Everything You Need
These paintings explore complex and vital relationships between humans and animals, and offer an immersion into beauty, the erotic, and temporality, where figures engage in exchanges of humor, shamanic transference and intimacy as peers, co-conspirators, paramours, family members and thespians.
Animal characters function on several levels in these works. They are avatars – the manifestation of a deity in bodily form; incarnate and embodied, expressions of a person, an emotion, or an idea. They are always close by as the Friend or the Familiar. I also point to our interrelationship with animals, our shared sentience, origins, and futures. Their fate will be ours and our fate will be theirs, particularly in relation to the climate crisis, global deforestation, and species extinction.

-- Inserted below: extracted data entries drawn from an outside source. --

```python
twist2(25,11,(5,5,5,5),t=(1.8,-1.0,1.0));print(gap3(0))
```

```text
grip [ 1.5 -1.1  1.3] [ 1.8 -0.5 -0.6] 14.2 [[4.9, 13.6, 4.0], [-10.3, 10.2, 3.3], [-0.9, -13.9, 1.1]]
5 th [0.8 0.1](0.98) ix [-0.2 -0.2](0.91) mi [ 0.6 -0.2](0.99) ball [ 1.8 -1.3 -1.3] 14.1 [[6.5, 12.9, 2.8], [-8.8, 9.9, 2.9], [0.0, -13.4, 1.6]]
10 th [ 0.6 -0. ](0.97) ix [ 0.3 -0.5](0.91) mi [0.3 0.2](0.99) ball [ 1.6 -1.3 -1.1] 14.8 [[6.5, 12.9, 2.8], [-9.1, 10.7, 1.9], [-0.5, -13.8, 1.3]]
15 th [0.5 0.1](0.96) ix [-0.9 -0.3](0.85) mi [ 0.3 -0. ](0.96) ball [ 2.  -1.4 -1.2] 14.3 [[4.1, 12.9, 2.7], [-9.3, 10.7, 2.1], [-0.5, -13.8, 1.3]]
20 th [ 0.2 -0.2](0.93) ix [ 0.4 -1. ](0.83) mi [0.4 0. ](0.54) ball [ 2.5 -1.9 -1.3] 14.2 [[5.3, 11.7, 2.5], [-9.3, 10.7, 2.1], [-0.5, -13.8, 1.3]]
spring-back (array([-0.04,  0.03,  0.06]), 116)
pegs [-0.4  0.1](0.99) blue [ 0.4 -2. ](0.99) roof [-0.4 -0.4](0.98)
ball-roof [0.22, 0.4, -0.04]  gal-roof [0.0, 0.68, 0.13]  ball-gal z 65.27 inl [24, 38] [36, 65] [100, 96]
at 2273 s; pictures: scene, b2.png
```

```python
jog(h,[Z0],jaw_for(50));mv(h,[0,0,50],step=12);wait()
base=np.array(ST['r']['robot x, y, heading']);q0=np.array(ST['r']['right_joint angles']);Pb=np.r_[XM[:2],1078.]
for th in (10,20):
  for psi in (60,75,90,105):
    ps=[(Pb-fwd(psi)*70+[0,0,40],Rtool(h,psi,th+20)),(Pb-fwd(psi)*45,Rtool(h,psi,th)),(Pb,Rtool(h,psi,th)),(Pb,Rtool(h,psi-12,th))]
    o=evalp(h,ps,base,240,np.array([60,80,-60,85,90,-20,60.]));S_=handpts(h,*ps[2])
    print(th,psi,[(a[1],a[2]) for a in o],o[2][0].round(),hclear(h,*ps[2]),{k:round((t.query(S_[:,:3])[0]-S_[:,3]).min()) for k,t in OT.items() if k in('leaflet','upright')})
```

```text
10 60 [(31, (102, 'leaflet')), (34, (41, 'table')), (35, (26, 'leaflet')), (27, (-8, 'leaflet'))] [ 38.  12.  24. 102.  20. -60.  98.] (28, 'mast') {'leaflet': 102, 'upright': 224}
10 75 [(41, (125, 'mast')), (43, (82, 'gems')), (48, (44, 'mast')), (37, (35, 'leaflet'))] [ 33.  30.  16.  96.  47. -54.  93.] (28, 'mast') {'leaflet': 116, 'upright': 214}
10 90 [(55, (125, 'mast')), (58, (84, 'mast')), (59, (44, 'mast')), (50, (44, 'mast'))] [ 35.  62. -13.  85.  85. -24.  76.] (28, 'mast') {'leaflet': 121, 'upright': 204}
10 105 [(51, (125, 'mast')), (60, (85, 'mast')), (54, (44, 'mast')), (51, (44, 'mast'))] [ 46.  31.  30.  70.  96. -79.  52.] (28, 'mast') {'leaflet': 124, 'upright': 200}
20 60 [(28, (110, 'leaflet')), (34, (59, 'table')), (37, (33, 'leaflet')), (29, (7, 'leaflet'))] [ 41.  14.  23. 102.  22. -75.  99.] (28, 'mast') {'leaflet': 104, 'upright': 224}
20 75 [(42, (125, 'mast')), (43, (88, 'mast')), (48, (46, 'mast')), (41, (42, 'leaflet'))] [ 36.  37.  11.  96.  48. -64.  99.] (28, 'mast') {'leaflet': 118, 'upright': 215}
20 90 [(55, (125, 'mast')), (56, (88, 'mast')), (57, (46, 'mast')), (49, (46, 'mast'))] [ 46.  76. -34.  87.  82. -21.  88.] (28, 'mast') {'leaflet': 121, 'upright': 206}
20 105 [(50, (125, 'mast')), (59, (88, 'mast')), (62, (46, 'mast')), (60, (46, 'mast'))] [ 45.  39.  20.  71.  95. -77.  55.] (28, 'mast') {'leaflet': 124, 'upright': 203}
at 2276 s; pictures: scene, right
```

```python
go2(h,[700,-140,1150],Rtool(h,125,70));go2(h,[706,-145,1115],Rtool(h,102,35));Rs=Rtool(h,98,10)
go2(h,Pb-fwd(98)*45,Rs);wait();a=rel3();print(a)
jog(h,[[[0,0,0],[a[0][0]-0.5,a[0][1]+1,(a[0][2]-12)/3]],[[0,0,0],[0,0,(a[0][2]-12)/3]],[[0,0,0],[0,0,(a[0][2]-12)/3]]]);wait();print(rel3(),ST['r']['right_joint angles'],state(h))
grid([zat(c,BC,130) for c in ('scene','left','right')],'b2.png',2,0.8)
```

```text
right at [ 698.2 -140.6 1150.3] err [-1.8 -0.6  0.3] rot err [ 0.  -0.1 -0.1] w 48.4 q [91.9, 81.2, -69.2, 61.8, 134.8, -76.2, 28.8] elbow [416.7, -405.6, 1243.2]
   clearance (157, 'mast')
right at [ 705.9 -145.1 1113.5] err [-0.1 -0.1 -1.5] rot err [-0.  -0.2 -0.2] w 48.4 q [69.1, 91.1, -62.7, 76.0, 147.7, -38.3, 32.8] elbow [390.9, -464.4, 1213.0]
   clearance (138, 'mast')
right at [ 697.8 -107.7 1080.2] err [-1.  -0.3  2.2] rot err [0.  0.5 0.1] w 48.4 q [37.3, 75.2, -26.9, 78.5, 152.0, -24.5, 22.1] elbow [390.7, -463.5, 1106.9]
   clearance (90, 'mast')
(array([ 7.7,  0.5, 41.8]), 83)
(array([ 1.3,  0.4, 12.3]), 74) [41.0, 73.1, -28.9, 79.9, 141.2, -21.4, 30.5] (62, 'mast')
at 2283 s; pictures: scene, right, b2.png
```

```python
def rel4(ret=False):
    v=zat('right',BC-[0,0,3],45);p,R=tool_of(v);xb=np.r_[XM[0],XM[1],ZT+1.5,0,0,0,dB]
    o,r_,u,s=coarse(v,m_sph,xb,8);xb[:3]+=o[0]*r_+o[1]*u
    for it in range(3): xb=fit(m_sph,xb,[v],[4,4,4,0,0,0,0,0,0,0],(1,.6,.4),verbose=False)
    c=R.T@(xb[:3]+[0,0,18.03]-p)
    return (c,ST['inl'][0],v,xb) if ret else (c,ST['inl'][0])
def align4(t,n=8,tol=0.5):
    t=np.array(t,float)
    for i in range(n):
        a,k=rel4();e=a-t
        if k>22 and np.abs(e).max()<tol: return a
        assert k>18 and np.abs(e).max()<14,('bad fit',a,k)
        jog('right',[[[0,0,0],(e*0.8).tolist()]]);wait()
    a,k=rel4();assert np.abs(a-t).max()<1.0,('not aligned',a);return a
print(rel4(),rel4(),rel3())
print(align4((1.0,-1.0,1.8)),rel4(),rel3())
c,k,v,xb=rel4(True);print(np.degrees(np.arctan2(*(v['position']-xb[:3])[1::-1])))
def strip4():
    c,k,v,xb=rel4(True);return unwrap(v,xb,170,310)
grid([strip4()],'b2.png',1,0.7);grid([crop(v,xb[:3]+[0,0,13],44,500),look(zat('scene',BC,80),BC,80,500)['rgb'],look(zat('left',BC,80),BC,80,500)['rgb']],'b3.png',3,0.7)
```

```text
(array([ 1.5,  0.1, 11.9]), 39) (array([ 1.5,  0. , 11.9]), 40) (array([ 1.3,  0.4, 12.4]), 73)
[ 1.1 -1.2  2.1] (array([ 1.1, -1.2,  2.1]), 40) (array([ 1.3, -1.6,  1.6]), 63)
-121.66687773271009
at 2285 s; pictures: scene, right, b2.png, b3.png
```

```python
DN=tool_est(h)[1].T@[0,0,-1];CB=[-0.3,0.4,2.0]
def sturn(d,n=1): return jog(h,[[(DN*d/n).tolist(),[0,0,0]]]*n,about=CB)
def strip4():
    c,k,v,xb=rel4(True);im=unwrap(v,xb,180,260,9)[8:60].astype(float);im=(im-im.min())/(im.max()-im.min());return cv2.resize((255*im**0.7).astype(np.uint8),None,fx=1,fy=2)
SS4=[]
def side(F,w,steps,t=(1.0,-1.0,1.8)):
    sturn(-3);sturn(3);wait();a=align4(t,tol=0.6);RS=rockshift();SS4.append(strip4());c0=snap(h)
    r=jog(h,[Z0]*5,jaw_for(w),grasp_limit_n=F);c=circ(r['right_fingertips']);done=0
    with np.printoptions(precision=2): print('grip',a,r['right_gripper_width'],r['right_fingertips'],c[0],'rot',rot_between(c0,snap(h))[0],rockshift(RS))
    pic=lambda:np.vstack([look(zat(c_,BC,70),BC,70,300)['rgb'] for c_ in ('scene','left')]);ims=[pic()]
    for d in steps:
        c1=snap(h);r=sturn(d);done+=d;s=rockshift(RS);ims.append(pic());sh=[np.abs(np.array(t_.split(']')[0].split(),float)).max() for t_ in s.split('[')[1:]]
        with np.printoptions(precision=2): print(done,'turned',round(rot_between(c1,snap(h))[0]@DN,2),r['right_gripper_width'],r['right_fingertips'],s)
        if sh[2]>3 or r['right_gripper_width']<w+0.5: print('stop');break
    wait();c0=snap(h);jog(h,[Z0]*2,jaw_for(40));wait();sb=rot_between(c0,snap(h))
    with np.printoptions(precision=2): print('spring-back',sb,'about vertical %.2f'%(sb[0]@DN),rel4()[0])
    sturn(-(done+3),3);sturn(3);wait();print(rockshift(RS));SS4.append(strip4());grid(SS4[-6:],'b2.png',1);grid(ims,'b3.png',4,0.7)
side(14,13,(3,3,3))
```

Each piece in this series is a self-portrait which engages strongly with the collective and personal unconscious. The works would be incomplete without representations of my Jewish ancestral identity and traditions. The Hebrew iconography in Everything You Need includes representations of biomorphic menorahs, Hebrew pottery and oil lamps, and repetitive lines suggestive of the lines on a tallis (prayer shawl).
The question is raised as to why a Jewish woman artist would choose to paint openly eroticized work including the representation of a nude female figure juxtaposed with sacred Jewish objects. The poetic structure of the ways in which I combine these fragments to create novel constructs is itself a form of abstraction, and it honors the complexity of the experience of the divine as well as the impossibility of defining it with reductive clarity.
The erotic and the sensual emerge in these paintings, not separate from but intrinsic to the expansive ecosystem which is sentient life, while the female experience in its depth and breadth play a primary role. The characters in the series engage in a highly physical expression of exchange with the Other, as lover, mother, friend, and intrigue, swimming and wallowing in that dance, that puddle.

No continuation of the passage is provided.